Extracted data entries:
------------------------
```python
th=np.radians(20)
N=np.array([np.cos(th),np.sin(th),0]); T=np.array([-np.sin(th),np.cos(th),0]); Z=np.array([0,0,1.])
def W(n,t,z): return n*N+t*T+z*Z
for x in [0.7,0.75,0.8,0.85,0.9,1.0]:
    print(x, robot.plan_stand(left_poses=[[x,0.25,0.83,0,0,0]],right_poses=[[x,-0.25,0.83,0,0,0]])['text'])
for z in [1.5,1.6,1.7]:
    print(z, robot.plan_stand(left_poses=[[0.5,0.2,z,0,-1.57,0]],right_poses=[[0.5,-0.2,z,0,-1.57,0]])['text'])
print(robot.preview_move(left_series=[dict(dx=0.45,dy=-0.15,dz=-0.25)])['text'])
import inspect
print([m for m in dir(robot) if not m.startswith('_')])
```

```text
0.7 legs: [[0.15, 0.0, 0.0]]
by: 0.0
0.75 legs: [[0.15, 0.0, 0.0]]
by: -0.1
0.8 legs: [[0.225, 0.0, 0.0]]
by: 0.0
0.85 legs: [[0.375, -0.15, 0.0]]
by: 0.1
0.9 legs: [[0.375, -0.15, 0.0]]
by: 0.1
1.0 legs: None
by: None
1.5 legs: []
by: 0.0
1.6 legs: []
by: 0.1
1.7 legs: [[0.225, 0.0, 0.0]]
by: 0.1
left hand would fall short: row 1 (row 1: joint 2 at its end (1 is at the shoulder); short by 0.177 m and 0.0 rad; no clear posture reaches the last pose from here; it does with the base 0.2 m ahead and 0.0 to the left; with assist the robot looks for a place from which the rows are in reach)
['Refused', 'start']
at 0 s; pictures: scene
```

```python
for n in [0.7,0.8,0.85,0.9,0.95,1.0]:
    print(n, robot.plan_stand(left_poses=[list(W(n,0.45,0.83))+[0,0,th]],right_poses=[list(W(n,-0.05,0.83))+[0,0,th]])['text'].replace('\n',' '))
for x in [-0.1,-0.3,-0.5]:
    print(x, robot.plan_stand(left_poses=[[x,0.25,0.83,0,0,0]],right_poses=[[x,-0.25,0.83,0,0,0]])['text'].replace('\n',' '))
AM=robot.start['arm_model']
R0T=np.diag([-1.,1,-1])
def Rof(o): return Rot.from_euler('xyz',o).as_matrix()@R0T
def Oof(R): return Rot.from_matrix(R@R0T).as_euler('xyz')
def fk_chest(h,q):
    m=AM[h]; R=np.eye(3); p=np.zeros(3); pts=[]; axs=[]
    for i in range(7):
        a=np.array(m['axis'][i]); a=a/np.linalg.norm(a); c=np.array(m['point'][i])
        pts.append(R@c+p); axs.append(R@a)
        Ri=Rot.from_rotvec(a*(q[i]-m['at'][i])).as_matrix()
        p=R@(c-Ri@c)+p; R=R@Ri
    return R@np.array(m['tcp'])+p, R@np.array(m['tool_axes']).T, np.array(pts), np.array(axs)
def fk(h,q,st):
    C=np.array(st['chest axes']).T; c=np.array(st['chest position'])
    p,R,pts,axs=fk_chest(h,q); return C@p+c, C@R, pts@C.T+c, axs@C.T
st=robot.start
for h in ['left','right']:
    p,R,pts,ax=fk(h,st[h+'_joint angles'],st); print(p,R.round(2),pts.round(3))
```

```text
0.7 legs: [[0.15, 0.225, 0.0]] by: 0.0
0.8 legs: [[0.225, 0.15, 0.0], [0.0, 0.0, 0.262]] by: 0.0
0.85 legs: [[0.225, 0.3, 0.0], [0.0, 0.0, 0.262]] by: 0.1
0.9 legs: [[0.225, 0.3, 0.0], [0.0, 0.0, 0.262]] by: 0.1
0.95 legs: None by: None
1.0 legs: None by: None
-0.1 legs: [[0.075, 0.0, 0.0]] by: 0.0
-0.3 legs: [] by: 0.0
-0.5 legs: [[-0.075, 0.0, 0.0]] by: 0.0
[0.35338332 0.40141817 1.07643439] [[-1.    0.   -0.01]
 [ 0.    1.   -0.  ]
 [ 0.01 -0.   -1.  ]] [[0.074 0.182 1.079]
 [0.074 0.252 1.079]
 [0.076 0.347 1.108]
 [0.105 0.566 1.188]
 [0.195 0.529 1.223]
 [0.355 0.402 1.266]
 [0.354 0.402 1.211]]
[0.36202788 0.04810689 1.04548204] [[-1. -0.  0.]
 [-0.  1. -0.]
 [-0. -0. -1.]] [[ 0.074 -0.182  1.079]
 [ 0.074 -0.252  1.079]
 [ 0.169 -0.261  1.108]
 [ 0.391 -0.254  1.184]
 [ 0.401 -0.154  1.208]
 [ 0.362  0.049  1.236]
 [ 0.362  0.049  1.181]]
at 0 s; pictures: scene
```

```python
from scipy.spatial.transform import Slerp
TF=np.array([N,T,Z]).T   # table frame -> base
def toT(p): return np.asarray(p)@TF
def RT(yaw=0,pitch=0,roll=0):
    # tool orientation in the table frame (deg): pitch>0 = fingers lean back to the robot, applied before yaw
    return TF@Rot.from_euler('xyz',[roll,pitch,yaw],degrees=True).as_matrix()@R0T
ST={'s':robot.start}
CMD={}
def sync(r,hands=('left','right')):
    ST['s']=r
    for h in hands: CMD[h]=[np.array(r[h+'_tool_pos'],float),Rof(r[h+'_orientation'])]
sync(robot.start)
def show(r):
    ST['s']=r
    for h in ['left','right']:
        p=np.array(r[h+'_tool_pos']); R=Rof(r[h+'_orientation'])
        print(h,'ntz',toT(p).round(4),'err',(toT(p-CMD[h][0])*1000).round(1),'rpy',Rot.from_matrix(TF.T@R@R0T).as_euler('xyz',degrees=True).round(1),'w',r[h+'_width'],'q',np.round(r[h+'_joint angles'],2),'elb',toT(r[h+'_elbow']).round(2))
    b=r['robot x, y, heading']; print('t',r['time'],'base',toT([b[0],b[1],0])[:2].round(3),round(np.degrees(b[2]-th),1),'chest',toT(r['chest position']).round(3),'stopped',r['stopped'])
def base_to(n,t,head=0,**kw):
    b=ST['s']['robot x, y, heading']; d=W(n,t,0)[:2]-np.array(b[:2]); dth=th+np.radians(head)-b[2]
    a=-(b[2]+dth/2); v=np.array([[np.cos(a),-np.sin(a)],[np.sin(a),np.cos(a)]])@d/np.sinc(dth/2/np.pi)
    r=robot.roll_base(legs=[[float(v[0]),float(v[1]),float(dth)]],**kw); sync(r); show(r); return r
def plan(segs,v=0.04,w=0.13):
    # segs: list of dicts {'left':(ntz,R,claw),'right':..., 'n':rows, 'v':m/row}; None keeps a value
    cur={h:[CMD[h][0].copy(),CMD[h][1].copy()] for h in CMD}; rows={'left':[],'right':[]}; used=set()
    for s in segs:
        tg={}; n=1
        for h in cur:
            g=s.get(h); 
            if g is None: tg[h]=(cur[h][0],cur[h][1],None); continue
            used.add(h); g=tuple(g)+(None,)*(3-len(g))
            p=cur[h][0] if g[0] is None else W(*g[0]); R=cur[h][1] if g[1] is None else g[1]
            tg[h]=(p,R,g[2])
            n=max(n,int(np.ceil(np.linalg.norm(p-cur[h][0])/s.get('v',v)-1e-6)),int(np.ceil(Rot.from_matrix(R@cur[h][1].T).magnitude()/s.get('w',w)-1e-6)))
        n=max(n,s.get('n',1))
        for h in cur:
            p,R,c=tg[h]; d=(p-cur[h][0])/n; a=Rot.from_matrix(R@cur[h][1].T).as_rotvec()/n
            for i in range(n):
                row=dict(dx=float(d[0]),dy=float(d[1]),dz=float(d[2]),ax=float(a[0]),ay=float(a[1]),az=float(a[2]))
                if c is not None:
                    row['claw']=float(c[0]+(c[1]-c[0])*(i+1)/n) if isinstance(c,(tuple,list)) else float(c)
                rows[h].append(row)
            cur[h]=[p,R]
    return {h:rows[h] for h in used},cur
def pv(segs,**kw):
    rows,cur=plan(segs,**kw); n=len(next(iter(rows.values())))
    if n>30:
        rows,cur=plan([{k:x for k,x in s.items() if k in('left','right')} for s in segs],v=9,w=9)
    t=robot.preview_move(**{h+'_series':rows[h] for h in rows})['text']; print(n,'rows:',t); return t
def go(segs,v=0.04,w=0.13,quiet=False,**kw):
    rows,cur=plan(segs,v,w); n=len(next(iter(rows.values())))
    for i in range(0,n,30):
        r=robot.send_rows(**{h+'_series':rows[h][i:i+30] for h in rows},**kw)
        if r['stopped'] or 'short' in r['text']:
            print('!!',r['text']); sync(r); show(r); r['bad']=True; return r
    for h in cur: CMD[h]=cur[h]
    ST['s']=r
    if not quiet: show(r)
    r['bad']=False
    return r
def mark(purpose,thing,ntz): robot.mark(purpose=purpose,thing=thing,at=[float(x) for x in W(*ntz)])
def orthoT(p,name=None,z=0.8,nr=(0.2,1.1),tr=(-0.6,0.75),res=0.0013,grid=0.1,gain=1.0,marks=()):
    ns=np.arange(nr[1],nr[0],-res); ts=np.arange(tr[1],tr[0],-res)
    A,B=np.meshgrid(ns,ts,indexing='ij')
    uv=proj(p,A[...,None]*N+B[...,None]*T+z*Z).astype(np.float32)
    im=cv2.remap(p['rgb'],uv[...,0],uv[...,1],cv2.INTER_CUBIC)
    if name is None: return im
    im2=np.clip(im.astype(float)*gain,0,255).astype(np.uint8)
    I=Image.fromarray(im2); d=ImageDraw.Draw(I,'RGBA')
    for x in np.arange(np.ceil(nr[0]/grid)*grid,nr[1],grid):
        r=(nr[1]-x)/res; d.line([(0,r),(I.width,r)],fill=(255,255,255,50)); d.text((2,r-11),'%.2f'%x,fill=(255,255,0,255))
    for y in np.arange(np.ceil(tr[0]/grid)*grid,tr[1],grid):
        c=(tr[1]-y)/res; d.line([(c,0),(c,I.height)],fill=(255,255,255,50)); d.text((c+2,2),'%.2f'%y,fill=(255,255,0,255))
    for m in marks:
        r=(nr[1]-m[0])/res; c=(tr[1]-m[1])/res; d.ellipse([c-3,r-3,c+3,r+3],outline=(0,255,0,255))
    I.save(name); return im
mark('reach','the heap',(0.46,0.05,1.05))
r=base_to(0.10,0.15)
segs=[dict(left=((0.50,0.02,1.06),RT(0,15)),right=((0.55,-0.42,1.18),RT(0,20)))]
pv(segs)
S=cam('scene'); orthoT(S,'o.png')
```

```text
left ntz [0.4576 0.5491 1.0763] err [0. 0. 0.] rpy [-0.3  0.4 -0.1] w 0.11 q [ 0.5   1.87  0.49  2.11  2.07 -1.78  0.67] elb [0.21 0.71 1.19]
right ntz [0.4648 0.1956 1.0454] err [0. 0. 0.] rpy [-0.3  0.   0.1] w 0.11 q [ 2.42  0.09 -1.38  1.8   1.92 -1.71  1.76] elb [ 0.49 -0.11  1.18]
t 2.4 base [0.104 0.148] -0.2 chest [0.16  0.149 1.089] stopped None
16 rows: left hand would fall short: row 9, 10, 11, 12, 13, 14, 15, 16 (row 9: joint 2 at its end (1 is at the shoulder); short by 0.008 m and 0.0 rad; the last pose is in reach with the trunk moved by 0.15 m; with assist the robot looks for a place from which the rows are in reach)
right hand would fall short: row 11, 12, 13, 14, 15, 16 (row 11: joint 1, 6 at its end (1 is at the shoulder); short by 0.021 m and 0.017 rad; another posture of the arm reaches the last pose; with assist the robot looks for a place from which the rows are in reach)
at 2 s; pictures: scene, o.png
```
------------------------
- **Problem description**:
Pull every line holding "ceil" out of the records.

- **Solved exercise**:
            n=max(n,int(np.ceil(np.linalg.norm(p-cur[h][0])/s.get('v',v)-1e-6)),int(np.ceil(Rot.from_matrix(R@cur[h][1].T).magnitude()/s.get('w',w)-1e-6)))
    for x in np.arange(np.ceil(nr[0]/grid)*grid,nr[1],grid):
    for y in np.arange(np.ceil(tr[0]/grid)*grid,tr[1],grid):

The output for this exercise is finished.